According to some studies, the caffeine concentration in the first brew is between 65-75% and drops to 20-25% in the second brew.
To get a cup of your favorite tea but with less caffeine, make the first brew but don’t drink it. Then re-steep the tea and taste the second brew, which should be lower in caffeine.
Additionally, re-steeping a tea is a perfect way to discover new flavors in your tea using the same leaves. You can expect lower caffeine levels after the second or third infusion, but not full flavor.
Naturally Low-Caffeine Teas
It’s always better to opt for naturally low-caffeine teas rather than try reducing the caffeine content of certain teas at home.
Certain types of green tea, such as Hojicha and Kukicha, are low in caffeine. Additionally, you can always opt for herbal tea (tisane). Except for yerba mate tea and herbal tea blends that are chemically caffeinated, most herbal teas (tisanes) are caffeine-free.
More on this subject can be found in my article about Low-Caffeine Japanese Green Tea Types.
You can try reducing the caffeine content of your loose-leaf tea at home, but it can only be reduced by a few percent.
To do this, use a lower water temperature, a shorter steeping time, less tea leaves than suggested, or prepare a second or third infusion from the same tea leaves, which are nearly always lower in caffeine than the initial brew.
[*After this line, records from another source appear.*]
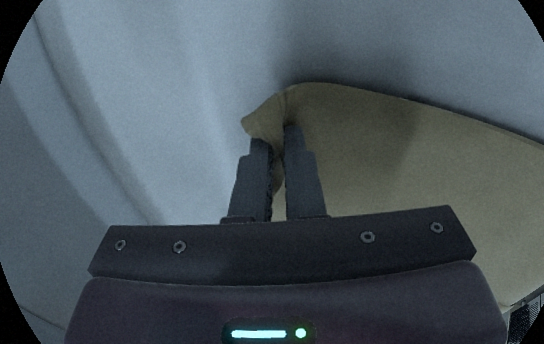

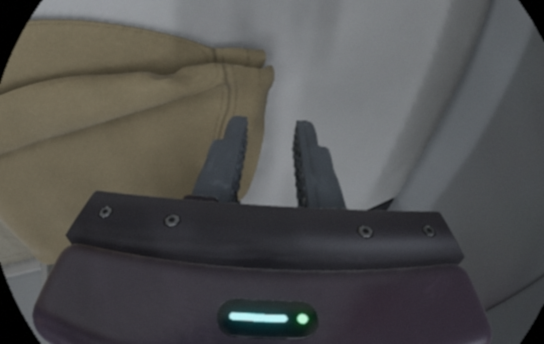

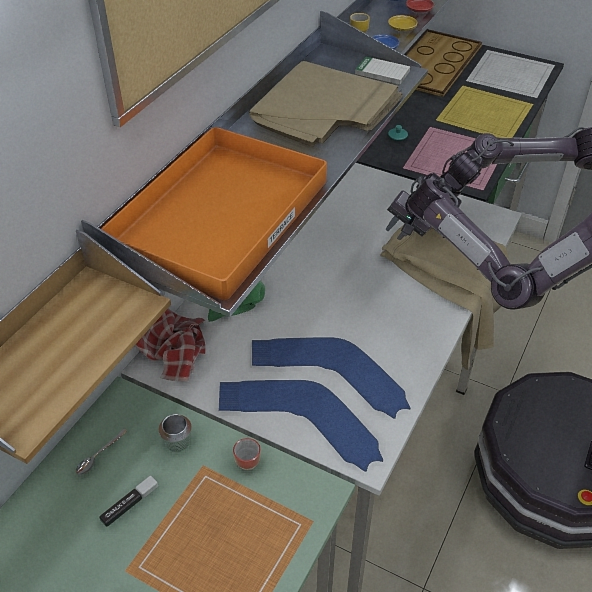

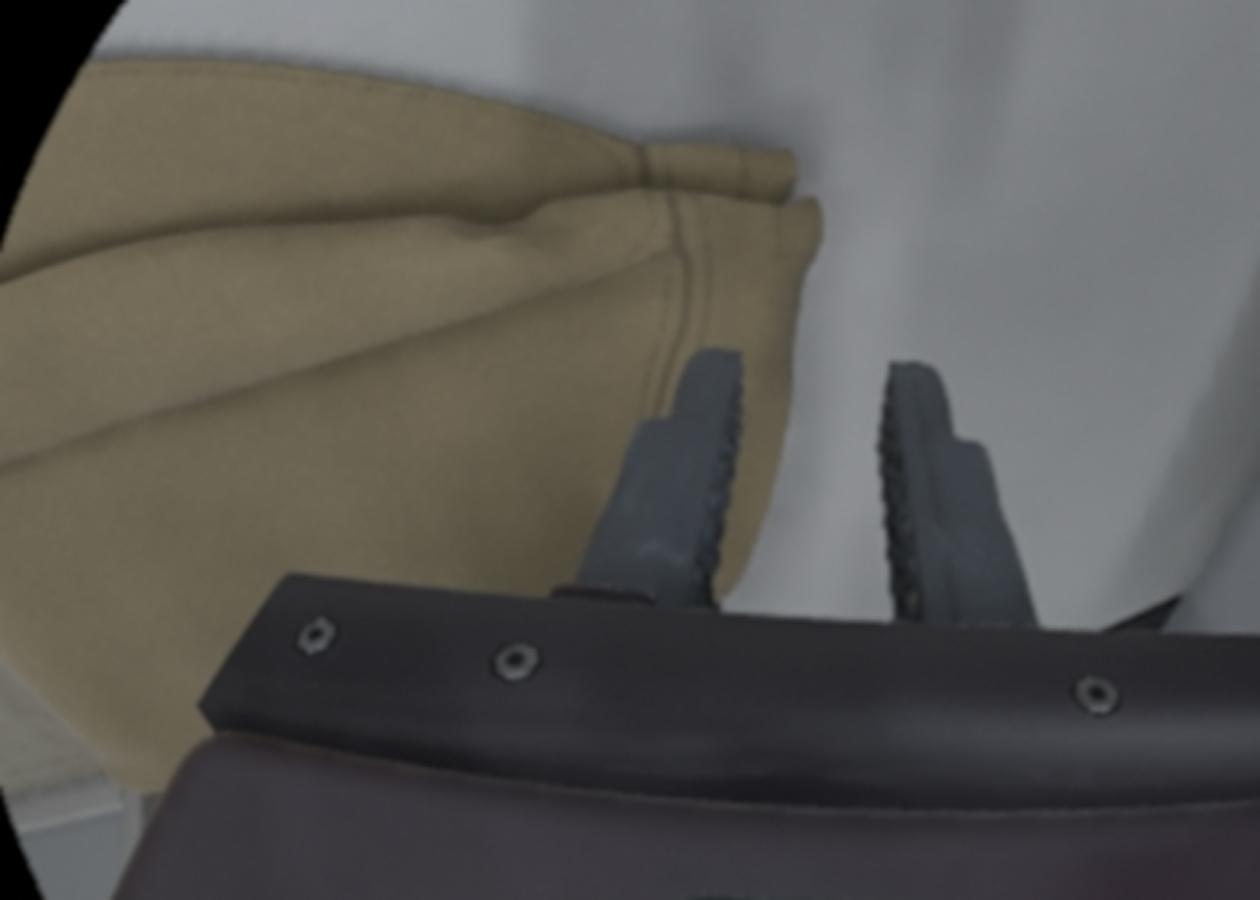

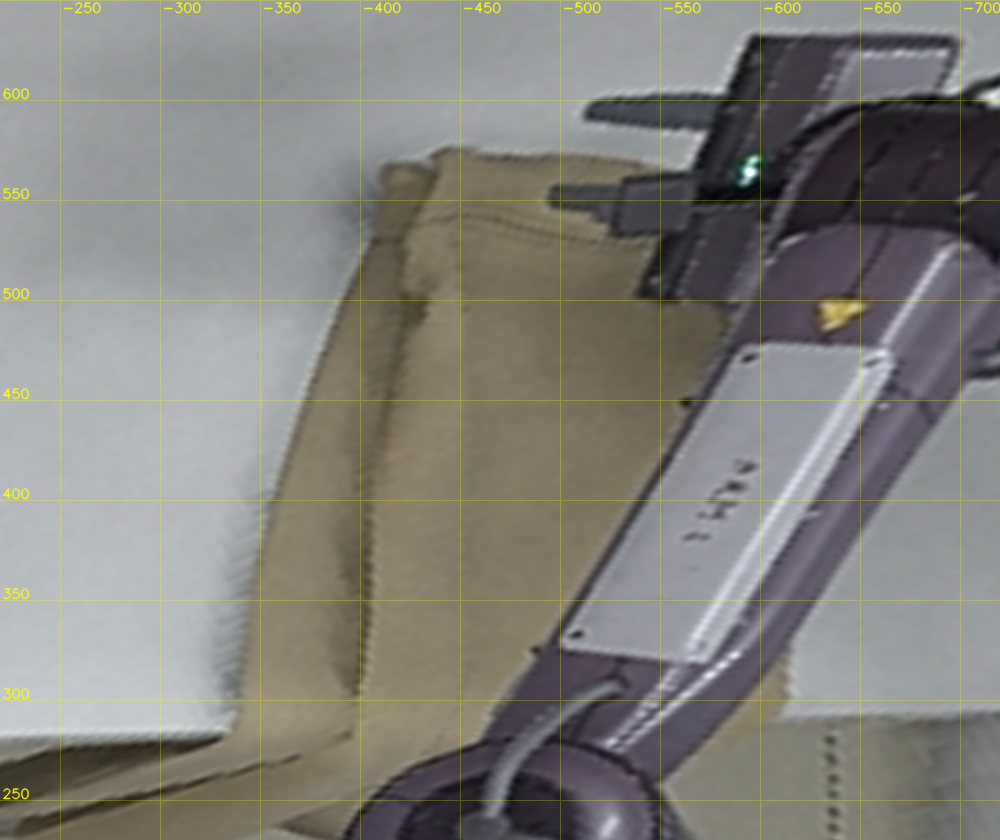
All of these methods will only lower the caffeine in tea leaves by a small percentage; you cannot remove caffeine from tea leaves at home.
Removing the caffeine or making decaffeinated tea is done industrially by using chemical agents.
Finally, it’s always better to opt for low-caffeine teas or caffeine-free herbal teas rather than trying to lower the caffeine level of your preferred tea.